Schon am Freitagabend geriet die Kinderdisco in der Sporthalle mit einem ausgeklügelten Lichtkonzept und jeder Menge Vorarbeit der örtlichen Vereine und Institutionen – TB Uphusen, Feuerwehr, Schützenverein, DRK – zu einem Erfolg. „Die Halle“, so Sven Prekel, Vorsitzender des Schützenvereins, „war gut gefüllt und die Stimmung großartig.“ Dieser Trend setzte sich am Samstagnachmittag fort.

Der Festumzug im Rahmen des Uphuser Erntefestes war in den Vorjahren eine Pflichtübung für einige Unentwegte gewesen. Diesmal hatten insgesamt zwölf Festwagen gemeldet, dazu diverse Fuß- und Kindergruppen sowie eine gehörige Anzahl von Treckerfahrern, die mit ihren Lanz Bulldogs über die örtlichen Straßen tuckerten.

Die Flintstones waren auch dabei.

Unter den Zuschauern war der unvermutete Wandel des Festes bestimmendes Thema. Zwei von etlichen Stimmen: „So viele Teilnehmer gab es seit Jahren nicht mehr“ und „Oma hat gesagt, hier ist nichts los!?“ Oma hatte sich geirrt, weil sie vermutlich die jüngere Vergangenheit vor Augen hatte.

Ein Erntebrautpaar jedoch gab es am Samstag nicht zu sehen: „Wir haben einfach keines gefunden“, erklärte Prekel. Die Aussicht, ein Gedicht vortragen und miteinander tanzen zu müssen, reichte für eine Absage.

Diese Indianer wandelten auf dem Pfad des Friedens. 

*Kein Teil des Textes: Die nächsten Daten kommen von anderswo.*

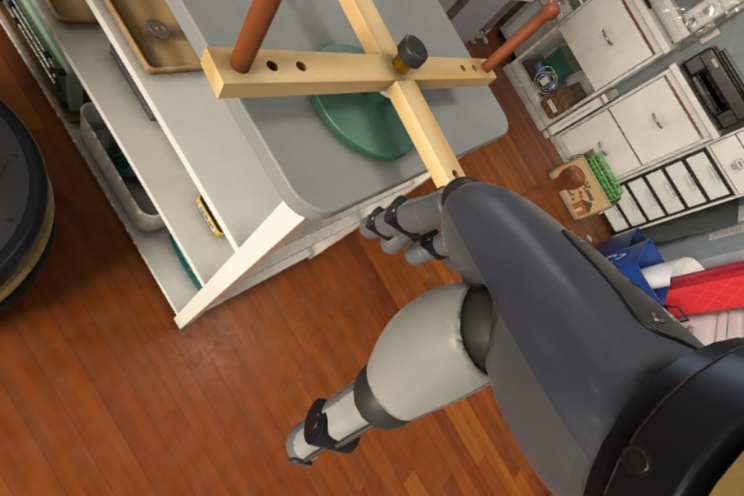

Wochenlang war an den Wagen für den Umzug geschraubt, geleimt und dekoriert worden. Die Wertschätzung des staunenden Volkes war den Wagenbauern gewiss. Die Gefährte überzeugten mit handwerklicher Präzision und Einfallsreichtum. Ebenso die Kostüme. Ein Stamm freundlicher Ureinwohner beschritt den Pfad für den Weltfrieden, unterdessen kaperten viele Piraten an diesem Nachmittag nichts anderes als die Herzen des Publikums. Gar nicht cool und unnahbar gaben sich die Dorfroboter. Die Computer-Darsteller kämpften zwar mit ihrer sperrigen Verkleidung, vergaßen darüber aber nicht, Süßigkeiten unters Volk zu verteilen. Das war ganz im Sinne von Robin Hood, der immer noch für die Entrechteten kämpft und dabei nicht von Pfeil und Bogen lassen will. Neuere Gerätschaften hingegen nutzten Bob, der Bauarbeiter und eine uniformierte Gruppe von Flugbegleitern.

Bei der Prämierung der Festwagen gab es zwei erste Plätze. Sie wurden belegt von der „Familie Feuerstein“ und „Robin Hood“. Es folgten die „Traumfänger“ und die Uphuser Dorfroboter. Bei der Fußgruppe triumphierte der „Uphuser Orden der lustigen Schwestern“, bei den Kindergruppen die Fußgruppe „Lenke-Schlesinger-Hexen“.